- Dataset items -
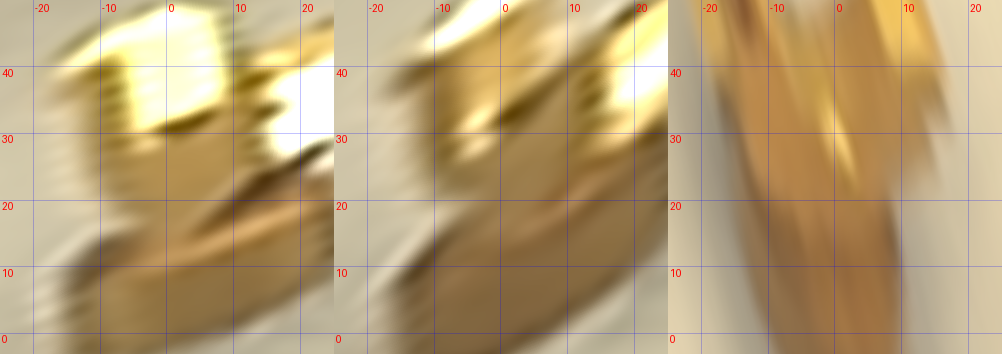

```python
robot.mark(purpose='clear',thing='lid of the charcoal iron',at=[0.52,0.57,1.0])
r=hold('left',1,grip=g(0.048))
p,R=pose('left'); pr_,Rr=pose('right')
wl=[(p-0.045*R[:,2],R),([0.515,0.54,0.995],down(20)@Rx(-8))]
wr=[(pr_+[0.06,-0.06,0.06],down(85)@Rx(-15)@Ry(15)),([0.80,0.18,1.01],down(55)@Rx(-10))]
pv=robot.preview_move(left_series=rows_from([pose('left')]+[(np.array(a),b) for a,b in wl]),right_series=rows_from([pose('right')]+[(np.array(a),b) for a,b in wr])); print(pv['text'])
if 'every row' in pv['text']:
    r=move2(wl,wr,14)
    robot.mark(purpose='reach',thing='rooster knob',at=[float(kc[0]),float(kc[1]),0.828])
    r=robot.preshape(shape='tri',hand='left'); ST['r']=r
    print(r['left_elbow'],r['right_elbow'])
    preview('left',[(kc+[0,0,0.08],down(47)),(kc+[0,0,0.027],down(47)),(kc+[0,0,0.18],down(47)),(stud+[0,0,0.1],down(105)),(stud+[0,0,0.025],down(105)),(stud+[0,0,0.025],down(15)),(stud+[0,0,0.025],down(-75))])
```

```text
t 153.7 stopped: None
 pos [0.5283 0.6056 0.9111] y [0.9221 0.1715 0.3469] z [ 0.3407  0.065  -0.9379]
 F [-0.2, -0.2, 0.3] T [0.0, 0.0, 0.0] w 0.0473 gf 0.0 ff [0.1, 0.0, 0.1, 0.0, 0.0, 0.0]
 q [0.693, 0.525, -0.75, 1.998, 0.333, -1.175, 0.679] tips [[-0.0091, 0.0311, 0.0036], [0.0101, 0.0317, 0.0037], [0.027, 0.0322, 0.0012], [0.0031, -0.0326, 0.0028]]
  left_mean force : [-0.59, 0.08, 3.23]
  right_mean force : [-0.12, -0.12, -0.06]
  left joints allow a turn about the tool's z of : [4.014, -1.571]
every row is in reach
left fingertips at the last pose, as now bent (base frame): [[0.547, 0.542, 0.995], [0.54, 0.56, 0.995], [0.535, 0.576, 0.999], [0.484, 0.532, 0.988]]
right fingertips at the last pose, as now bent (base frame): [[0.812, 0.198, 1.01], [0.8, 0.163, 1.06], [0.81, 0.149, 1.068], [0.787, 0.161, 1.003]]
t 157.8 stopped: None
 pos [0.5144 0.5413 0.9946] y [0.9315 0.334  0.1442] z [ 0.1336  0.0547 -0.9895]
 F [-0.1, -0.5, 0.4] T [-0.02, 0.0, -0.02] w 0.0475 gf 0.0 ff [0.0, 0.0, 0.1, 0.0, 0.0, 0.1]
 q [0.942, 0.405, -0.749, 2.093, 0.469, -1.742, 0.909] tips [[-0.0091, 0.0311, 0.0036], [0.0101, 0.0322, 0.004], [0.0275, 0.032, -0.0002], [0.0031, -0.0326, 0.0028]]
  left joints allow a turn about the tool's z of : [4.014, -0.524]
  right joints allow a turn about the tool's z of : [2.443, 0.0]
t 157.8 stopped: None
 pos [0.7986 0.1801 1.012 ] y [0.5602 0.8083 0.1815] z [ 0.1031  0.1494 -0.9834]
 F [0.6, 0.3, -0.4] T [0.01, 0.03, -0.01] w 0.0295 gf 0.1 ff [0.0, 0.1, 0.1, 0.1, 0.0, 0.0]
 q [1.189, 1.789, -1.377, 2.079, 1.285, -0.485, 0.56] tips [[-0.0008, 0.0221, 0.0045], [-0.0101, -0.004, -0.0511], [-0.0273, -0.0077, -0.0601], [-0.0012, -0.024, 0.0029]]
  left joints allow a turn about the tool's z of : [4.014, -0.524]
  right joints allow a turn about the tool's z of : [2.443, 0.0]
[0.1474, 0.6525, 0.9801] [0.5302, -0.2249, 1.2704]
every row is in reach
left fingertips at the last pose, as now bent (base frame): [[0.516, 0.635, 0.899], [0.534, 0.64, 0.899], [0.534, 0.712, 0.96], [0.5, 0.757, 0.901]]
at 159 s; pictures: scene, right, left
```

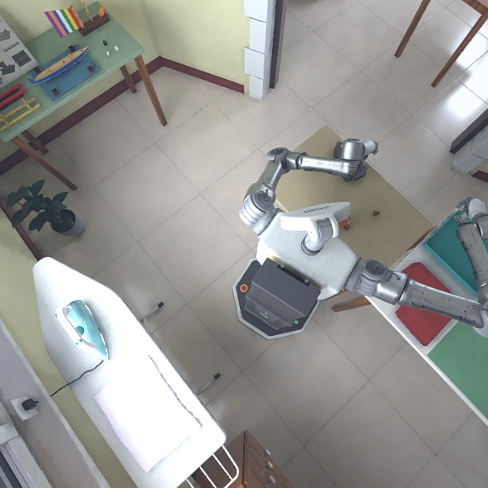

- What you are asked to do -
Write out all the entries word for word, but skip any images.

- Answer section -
```python
robot.mark(purpose='clear',thing='lid of the charcoal iron',at=[0.52,0.57,1.0])
r=hold('left',1,grip=g(0.048))
p,R=pose('left'); pr_,Rr=pose('right')
wl=[(p-0.045*R[:,2],R),([0.515,0.54,0.995],down(20)@Rx(-8))]
wr=[(pr_+[0.06,-0.06,0.06],down(85)@Rx(-15)@Ry(15)),([0.80,0.18,1.01],down(55)@Rx(-10))]
pv=robot.preview_move(left_series=rows_from([pose('left')]+[(np.array(a),b) for a,b in wl]),right_series=rows_from([pose('right')]+[(np.array(a),b) for a,b in wr])); print(pv['text'])
if 'every row' in pv['text']:
    r=move2(wl,wr,14)
    robot.mark(purpose='reach',thing='rooster knob',at=[float(kc[0]),float(kc[1]),0.828])
    r=robot.preshape(shape='tri',hand='left'); ST['r']=r
    print(r['left_elbow'],r['right_elbow'])
    preview('left',[(kc+[0,0,0.08],down(47)),(kc+[0,0,0.027],down(47)),(kc+[0,0,0.18],down(47)),(stud+[0,0,0.1],down(105)),(stud+[0,0,0.025],down(105)),(stud+[0,0,0.025],down(15)),(stud+[0,0,0.025],down(-75))])
```

```text
t 153.7 stopped: None
 pos [0.5283 0.6056 0.9111] y [0.9221 0.1715 0.3469] z [ 0.3407  0.065  -0.9379]
 F [-0.2, -0.2, 0.3] T [0.0, 0.0, 0.0] w 0.0473 gf 0.0 ff [0.1, 0.0, 0.1, 0.0, 0.0, 0.0]
 q [0.693, 0.525, -0.75, 1.998, 0.333, -1.175, 0.679] tips [[-0.0091, 0.0311, 0.0036], [0.0101, 0.0317, 0.0037], [0.027, 0.0322, 0.0012], [0.0031, -0.0326, 0.0028]]
  left_mean force : [-0.59, 0.08, 3.23]
  right_mean force : [-0.12, -0.12, -0.06]
  left joints allow a turn about the tool's z of : [4.014, -1.571]
every row is in reach
left fingertips at the last pose, as now bent (base frame): [[0.547, 0.542, 0.995], [0.54, 0.56, 0.995], [0.535, 0.576, 0.999], [0.484, 0.532, 0.988]]
right fingertips at the last pose, as now bent (base frame): [[0.812, 0.198, 1.01], [0.8, 0.163, 1.06], [0.81, 0.149, 1.068], [0.787, 0.161, 1.003]]
t 157.8 stopped: None
 pos [0.5144 0.5413 0.9946] y [0.9315 0.334  0.1442] z [ 0.1336  0.0547 -0.9895]
 F [-0.1, -0.5, 0.4] T [-0.02, 0.0, -0.02] w 0.0475 gf 0.0 ff [0.0, 0.0, 0.1, 0.0, 0.0, 0.1]
 q [0.942, 0.405, -0.749, 2.093, 0.469, -1.742, 0.909] tips [[-0.0091, 0.0311, 0.0036], [0.0101, 0.0322, 0.004], [0.0275, 0.032, -0.0002], [0.0031, -0.0326, 0.0028]]
  left joints allow a turn about the tool's z of : [4.014, -0.524]
  right joints allow a turn about the tool's z of : [2.443, 0.0]
t 157.8 stopped: None
 pos [0.7986 0.1801 1.012 ] y [0.5602 0.8083 0.1815] z [ 0.1031  0.1494 -0.9834]
 F [0.6, 0.3, -0.4] T [0.01, 0.03, -0.01] w 0.0295 gf 0.1 ff [0.0, 0.1, 0.1, 0.1, 0.0, 0.0]
 q [1.189, 1.789, -1.377, 2.079, 1.285, -0.485, 0.56] tips [[-0.0008, 0.0221, 0.0045], [-0.0101, -0.004, -0.0511], [-0.0273, -0.0077, -0.0601], [-0.0012, -0.024, 0.0029]]
  left joints allow a turn about the tool's z of : [4.014, -0.524]
  right joints allow a turn about the tool's z of : [2.443, 0.0]
[0.1474, 0.6525, 0.9801] [0.5302, -0.2249, 1.2704]
every row is in reach
left fingertips at the last pose, as now bent (base frame): [[0.516, 0.635, 0.899], [0.534, 0.64, 0.899], [0.534, 0.712, 0.96], [0.5, 0.757, 0.901]]
at 159 s; pictures: scene, right, left
```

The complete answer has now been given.